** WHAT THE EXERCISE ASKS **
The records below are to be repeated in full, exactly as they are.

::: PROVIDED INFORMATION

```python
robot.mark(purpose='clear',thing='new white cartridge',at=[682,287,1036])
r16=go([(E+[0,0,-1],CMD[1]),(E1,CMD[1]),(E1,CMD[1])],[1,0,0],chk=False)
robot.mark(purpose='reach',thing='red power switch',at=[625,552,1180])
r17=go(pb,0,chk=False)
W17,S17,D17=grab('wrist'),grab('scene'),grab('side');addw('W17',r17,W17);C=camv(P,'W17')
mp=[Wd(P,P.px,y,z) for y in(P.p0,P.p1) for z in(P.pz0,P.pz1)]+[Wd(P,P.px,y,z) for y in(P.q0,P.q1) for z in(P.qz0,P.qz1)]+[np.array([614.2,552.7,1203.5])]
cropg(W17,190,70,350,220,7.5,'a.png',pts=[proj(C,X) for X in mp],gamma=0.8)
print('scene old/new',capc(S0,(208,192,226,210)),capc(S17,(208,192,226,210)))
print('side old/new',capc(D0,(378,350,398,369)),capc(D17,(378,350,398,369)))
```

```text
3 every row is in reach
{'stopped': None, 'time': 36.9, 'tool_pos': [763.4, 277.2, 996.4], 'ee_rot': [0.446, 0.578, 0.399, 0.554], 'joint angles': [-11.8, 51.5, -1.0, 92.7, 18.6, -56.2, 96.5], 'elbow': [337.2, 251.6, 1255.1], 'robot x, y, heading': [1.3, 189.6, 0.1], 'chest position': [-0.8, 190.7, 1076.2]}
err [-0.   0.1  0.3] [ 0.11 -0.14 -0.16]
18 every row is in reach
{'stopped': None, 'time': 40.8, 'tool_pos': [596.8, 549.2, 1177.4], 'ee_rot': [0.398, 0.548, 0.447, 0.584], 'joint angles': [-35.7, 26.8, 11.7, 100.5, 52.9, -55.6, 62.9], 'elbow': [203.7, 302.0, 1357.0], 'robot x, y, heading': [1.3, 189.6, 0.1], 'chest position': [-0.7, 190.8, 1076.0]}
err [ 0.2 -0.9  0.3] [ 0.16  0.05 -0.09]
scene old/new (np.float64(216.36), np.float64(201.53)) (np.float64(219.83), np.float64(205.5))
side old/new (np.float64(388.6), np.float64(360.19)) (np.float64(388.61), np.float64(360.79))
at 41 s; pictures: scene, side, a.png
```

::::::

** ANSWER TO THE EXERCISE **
```python
robot.mark(purpose='clear',thing='new white cartridge',at=[682,287,1036])
r16=go([(E+[0,0,-1],CMD[1]),(E1,CMD[1]),(E1,CMD[1])],[1,0,0],chk=False)
robot.mark(purpose='reach',thing='red power switch',at=[625,552,1180])
r17=go(pb,0,chk=False)
W17,S17,D17=grab('wrist'),grab('scene'),grab('side');addw('W17',r17,W17);C=camv(P,'W17')
mp=[Wd(P,P.px,y,z) for y in(P.p0,P.p1) for z in(P.pz0,P.pz1)]+[Wd(P,P.px,y,z) for y in(P.q0,P.q1) for z in(P.qz0,P.qz1)]+[np.array([614.2,552.7,1203.5])]
cropg(W17,190,70,350,220,7.5,'a.png',pts=[proj(C,X) for X in mp],gamma=0.8)
print('scene old/new',capc(S0,(208,192,226,210)),capc(S17,(208,192,226,210)))
print('side old/new',capc(D0,(378,350,398,369)),capc(D17,(378,350,398,369)))
```

```text
3 every row is in reach
{'stopped': None, 'time': 36.9, 'tool_pos': [763.4, 277.2, 996.4], 'ee_rot': [0.446, 0.578, 0.399, 0.554], 'joint angles': [-11.8, 51.5, -1.0, 92.7, 18.6, -56.2, 96.5], 'elbow': [337.2, 251.6, 1255.1], 'robot x, y, heading': [1.3, 189.6, 0.1], 'chest position': [-0.8, 190.7, 1076.2]}
err [-0.   0.1  0.3] [ 0.11 -0.14 -0.16]
18 every row is in reach
{'stopped': None, 'time': 40.8, 'tool_pos': [596.8, 549.2, 1177.4], 'ee_rot': [0.398, 0.548, 0.447, 0.584], 'joint angles': [-35.7, 26.8, 11.7, 100.5, 52.9, -55.6, 62.9], 'elbow': [203.7, 302.0, 1357.0], 'robot x, y, heading': [1.3, 189.6, 0.1], 'chest position': [-0.7, 190.8, 1076.0]}
err [ 0.2 -0.9  0.3] [ 0.16  0.05 -0.09]
scene old/new (np.float64(216.36), np.float64(201.53)) (np.float64(219.83), np.float64(205.5))
side old/new (np.float64(388.6), np.float64(360.19)) (np.float64(388.61), np.float64(360.79))
at 41 s; pictures: scene, side, a.png
```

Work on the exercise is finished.